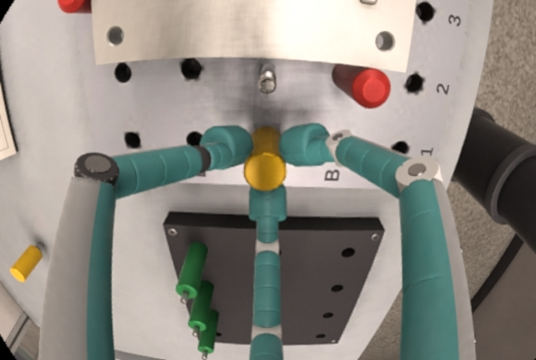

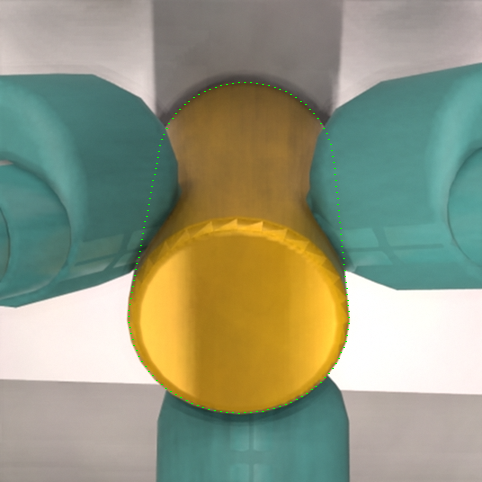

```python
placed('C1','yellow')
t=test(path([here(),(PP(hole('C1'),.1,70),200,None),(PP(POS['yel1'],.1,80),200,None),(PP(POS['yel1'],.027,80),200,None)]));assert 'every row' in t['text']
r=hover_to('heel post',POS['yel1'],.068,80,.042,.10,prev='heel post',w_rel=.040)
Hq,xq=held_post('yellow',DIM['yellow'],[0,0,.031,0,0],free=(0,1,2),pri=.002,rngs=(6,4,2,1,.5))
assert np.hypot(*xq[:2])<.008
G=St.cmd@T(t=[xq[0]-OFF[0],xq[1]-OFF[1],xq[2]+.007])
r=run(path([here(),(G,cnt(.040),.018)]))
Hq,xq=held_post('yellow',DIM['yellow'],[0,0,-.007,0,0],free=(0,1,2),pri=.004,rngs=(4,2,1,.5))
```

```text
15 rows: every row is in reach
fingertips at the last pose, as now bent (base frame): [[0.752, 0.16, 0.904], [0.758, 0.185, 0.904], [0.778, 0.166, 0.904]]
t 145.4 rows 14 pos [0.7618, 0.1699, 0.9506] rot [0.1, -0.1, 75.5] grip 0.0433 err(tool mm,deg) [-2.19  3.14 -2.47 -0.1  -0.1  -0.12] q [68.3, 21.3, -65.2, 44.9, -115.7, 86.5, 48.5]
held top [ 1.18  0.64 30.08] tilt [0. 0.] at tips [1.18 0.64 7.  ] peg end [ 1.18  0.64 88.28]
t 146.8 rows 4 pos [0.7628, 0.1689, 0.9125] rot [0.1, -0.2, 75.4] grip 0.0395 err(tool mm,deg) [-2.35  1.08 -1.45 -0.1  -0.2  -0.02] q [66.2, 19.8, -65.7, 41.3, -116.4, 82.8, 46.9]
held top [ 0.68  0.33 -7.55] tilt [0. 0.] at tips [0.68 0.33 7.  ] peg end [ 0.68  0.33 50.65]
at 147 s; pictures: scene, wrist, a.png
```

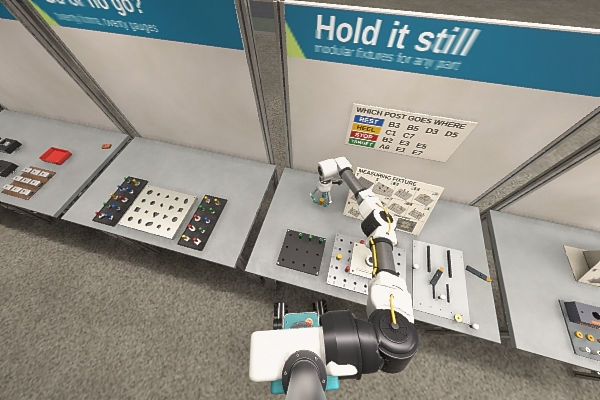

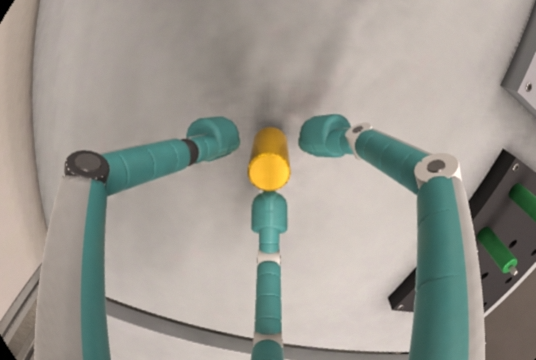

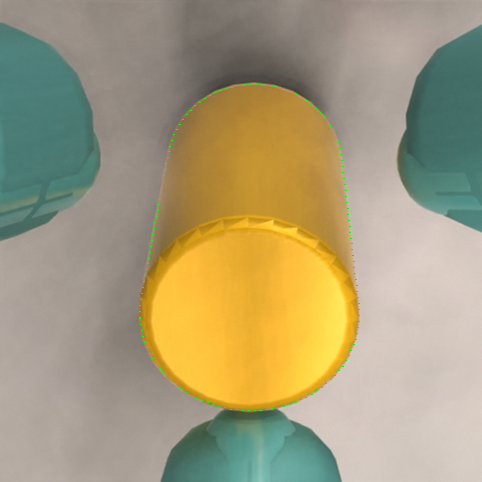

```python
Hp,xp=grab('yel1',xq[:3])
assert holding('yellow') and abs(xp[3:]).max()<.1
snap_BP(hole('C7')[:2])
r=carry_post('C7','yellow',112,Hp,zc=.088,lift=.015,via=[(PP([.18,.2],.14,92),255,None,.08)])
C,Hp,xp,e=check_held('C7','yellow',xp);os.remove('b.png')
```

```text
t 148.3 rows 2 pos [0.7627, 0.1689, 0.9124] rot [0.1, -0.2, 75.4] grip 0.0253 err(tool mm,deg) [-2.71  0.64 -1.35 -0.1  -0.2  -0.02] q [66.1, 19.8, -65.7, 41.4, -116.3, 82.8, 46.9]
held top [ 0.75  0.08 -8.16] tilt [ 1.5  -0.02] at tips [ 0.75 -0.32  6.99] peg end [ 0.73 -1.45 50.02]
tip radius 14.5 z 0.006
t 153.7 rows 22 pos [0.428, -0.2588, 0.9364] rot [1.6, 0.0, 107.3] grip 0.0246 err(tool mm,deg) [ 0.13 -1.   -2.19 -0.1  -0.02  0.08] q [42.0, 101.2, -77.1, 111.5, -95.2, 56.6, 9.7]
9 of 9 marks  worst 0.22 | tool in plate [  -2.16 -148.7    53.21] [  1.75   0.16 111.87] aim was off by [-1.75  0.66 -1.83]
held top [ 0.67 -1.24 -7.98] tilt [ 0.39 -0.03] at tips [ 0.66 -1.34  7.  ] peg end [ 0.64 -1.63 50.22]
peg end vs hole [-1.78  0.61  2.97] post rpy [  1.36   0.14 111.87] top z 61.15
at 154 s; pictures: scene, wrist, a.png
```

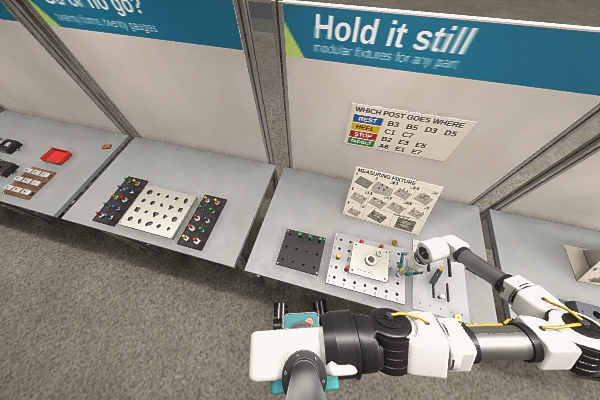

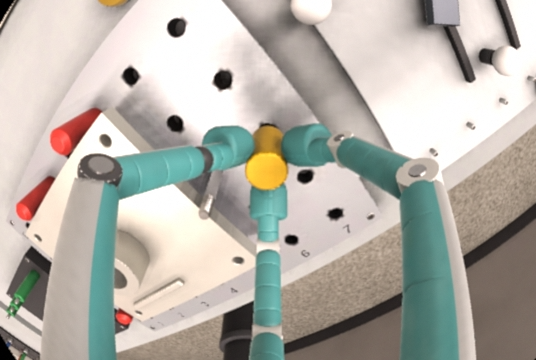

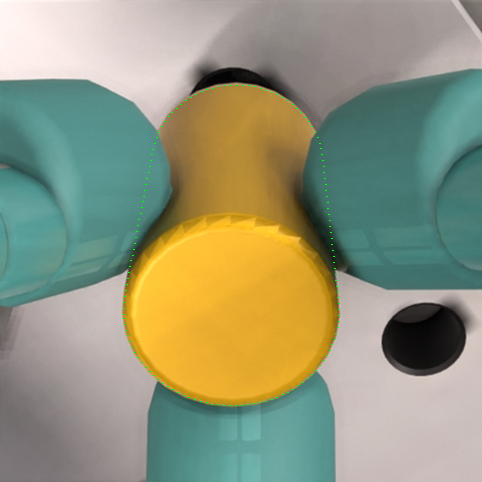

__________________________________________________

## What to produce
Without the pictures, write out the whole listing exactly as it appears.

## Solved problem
```python
placed('C1','yellow')
t=test(path([here(),(PP(hole('C1'),.1,70),200,None),(PP(POS['yel1'],.1,80),200,None),(PP(POS['yel1'],.027,80),200,None)]));assert 'every row' in t['text']
r=hover_to('heel post',POS['yel1'],.068,80,.042,.10,prev='heel post',w_rel=.040)
Hq,xq=held_post('yellow',DIM['yellow'],[0,0,.031,0,0],free=(0,1,2),pri=.002,rngs=(6,4,2,1,.5))
assert np.hypot(*xq[:2])<.008
G=St.cmd@T(t=[xq[0]-OFF[0],xq[1]-OFF[1],xq[2]+.007])
r=run(path([here(),(G,cnt(.040),.018)]))
Hq,xq=held_post('yellow',DIM['yellow'],[0,0,-.007,0,0],free=(0,1,2),pri=.004,rngs=(4,2,1,.5))
```

```text
15 rows: every row is in reach
fingertips at the last pose, as now bent (base frame): [[0.752, 0.16, 0.904], [0.758, 0.185, 0.904], [0.778, 0.166, 0.904]]
t 145.4 rows 14 pos [0.7618, 0.1699, 0.9506] rot [0.1, -0.1, 75.5] grip 0.0433 err(tool mm,deg) [-2.19  3.14 -2.47 -0.1  -0.1  -0.12] q [68.3, 21.3, -65.2, 44.9, -115.7, 86.5, 48.5]
held top [ 1.18  0.64 30.08] tilt [0. 0.] at tips [1.18 0.64 7.  ] peg end [ 1.18  0.64 88.28]
t 146.8 rows 4 pos [0.7628, 0.1689, 0.9125] rot [0.1, -0.2, 75.4] grip 0.0395 err(tool mm,deg) [-2.35  1.08 -1.45 -0.1  -0.2  -0.02] q [66.2, 19.8, -65.7, 41.3, -116.4, 82.8, 46.9]
held top [ 0.68  0.33 -7.55] tilt [0. 0.] at tips [0.68 0.33 7.  ] peg end [ 0.68  0.33 50.65]
at 147 s; pictures: scene, wrist, a.png
```




```python
Hp,xp=grab('yel1',xq[:3])
assert holding('yellow') and abs(xp[3:]).max()<.1
snap_BP(hole('C7')[:2])
r=carry_post('C7','yellow',112,Hp,zc=.088,lift=.015,via=[(PP([.18,.2],.14,92),255,None,.08)])
C,Hp,xp,e=check_held('C7','yellow',xp);os.remove('b.png')
```

```text
t 148.3 rows 2 pos [0.7627, 0.1689, 0.9124] rot [0.1, -0.2, 75.4] grip 0.0253 err(tool mm,deg) [-2.71  0.64 -1.35 -0.1  -0.2  -0.02] q [66.1, 19.8, -65.7, 41.4, -116.3, 82.8, 46.9]
held top [ 0.75  0.08 -8.16] tilt [ 1.5  -0.02] at tips [ 0.75 -0.32  6.99] peg end [ 0.73 -1.45 50.02]
tip radius 14.5 z 0.006
t 153.7 rows 22 pos [0.428, -0.2588, 0.9364] rot [1.6, 0.0, 107.3] grip 0.0246 err(tool mm,deg) [ 0.13 -1.   -2.19 -0.1  -0.02  0.08] q [42.0, 101.2, -77.1, 111.5, -95.2, 56.6, 9.7]
9 of 9 marks  worst 0.22 | tool in plate [  -2.16 -148.7    53.21] [  1.75   0.16 111.87] aim was off by [-1.75  0.66 -1.83]
held top [ 0.67 -1.24 -7.98] tilt [ 0.39 -0.03] at tips [ 0.66 -1.34  7.  ] peg end [ 0.64 -1.63 50.22]
peg end vs hole [-1.78  0.61  2.97] post rpy [  1.36   0.14 111.87] top z 61.15
at 154 s; pictures: scene, wrist, a.png
```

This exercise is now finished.